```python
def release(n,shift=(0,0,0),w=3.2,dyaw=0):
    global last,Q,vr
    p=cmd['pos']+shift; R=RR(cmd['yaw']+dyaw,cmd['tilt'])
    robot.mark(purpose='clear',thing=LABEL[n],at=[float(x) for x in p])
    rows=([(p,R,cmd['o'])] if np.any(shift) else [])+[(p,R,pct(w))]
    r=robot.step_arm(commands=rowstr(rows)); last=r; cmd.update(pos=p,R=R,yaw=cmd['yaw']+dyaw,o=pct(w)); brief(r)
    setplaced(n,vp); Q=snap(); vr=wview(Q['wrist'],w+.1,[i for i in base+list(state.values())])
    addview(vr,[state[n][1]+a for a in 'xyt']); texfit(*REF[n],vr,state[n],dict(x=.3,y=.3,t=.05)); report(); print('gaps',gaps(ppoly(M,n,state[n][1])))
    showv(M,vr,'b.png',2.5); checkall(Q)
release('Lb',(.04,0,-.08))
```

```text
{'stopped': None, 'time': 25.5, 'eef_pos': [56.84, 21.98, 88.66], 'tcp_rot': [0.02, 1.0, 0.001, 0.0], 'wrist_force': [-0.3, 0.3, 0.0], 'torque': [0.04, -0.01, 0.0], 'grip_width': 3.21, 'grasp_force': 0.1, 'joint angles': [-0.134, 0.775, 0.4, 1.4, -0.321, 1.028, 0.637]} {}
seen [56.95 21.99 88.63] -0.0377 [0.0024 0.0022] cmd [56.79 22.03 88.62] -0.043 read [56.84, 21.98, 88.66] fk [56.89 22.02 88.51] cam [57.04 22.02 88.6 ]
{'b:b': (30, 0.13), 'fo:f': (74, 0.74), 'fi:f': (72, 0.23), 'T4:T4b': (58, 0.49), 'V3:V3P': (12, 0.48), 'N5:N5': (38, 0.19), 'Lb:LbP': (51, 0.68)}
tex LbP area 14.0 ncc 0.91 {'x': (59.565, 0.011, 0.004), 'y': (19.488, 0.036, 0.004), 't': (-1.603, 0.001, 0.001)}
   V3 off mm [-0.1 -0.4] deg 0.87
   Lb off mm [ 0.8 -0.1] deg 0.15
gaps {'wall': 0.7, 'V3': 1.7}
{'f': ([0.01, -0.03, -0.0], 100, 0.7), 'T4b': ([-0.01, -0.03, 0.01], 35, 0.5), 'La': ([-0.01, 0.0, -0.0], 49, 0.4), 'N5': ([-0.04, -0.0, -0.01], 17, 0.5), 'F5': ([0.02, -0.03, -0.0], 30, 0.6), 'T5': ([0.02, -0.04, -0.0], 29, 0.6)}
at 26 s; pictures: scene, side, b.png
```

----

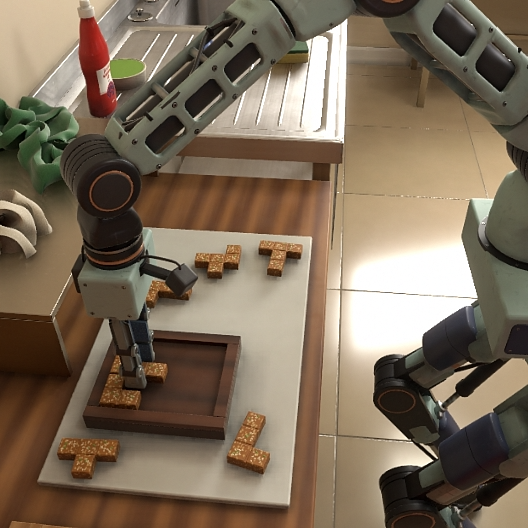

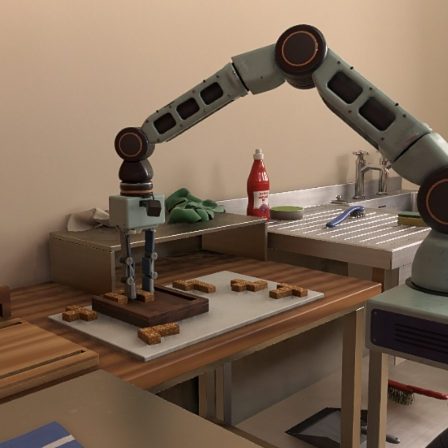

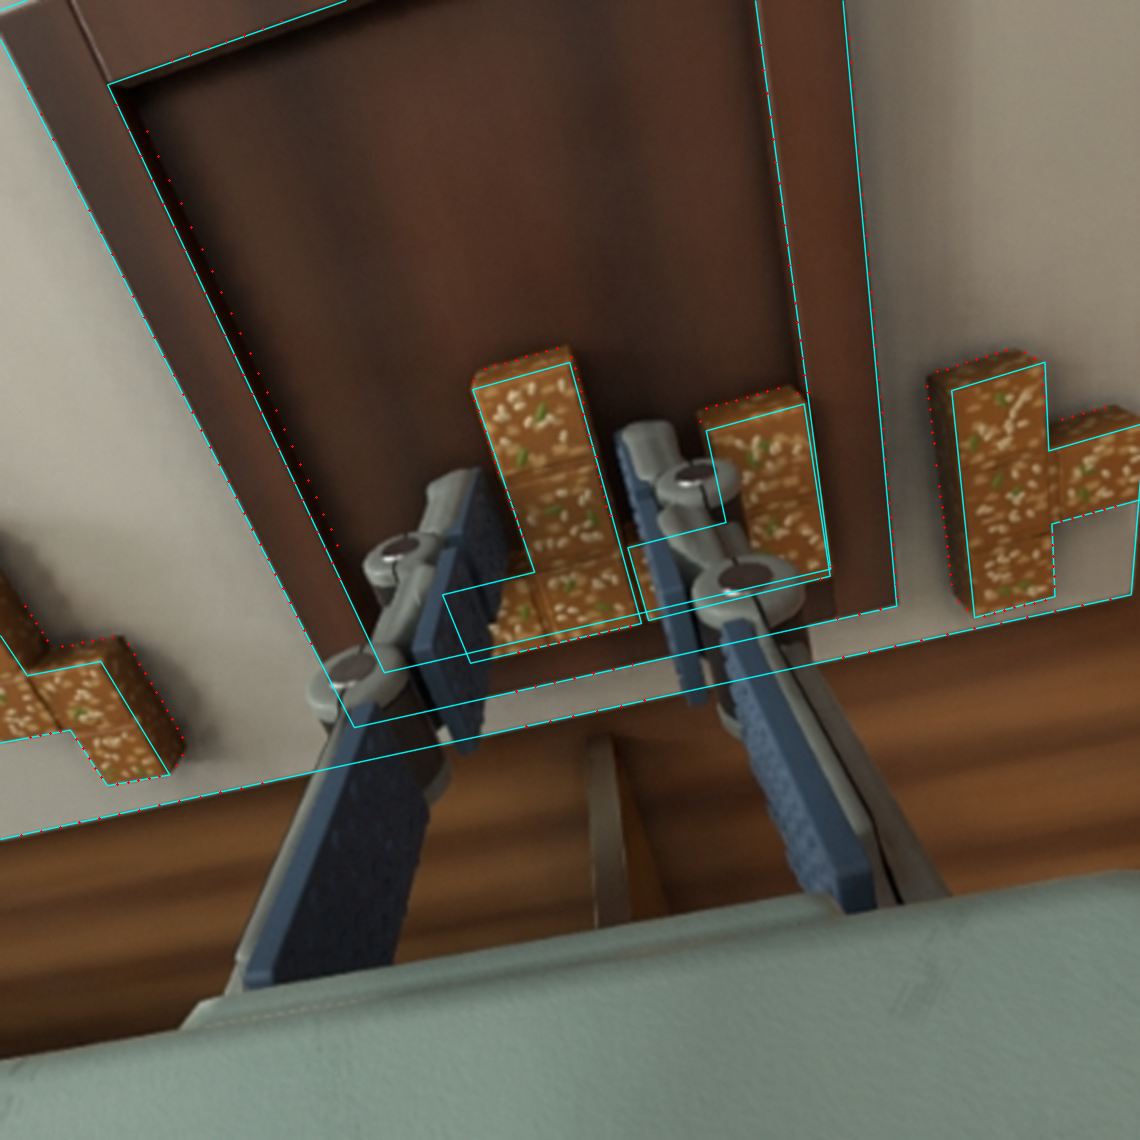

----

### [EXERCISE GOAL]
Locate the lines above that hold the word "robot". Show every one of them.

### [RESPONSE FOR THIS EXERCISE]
    robot.mark(purpose='clear',thing=LABEL[n],at=[float(x) for x in p])
    r=robot.step_arm(commands=rowstr(rows)); last=r; cmd.update(pos=p,R=R,yaw=cmd['yaw']+dyaw,o=pct(w)); brief(r)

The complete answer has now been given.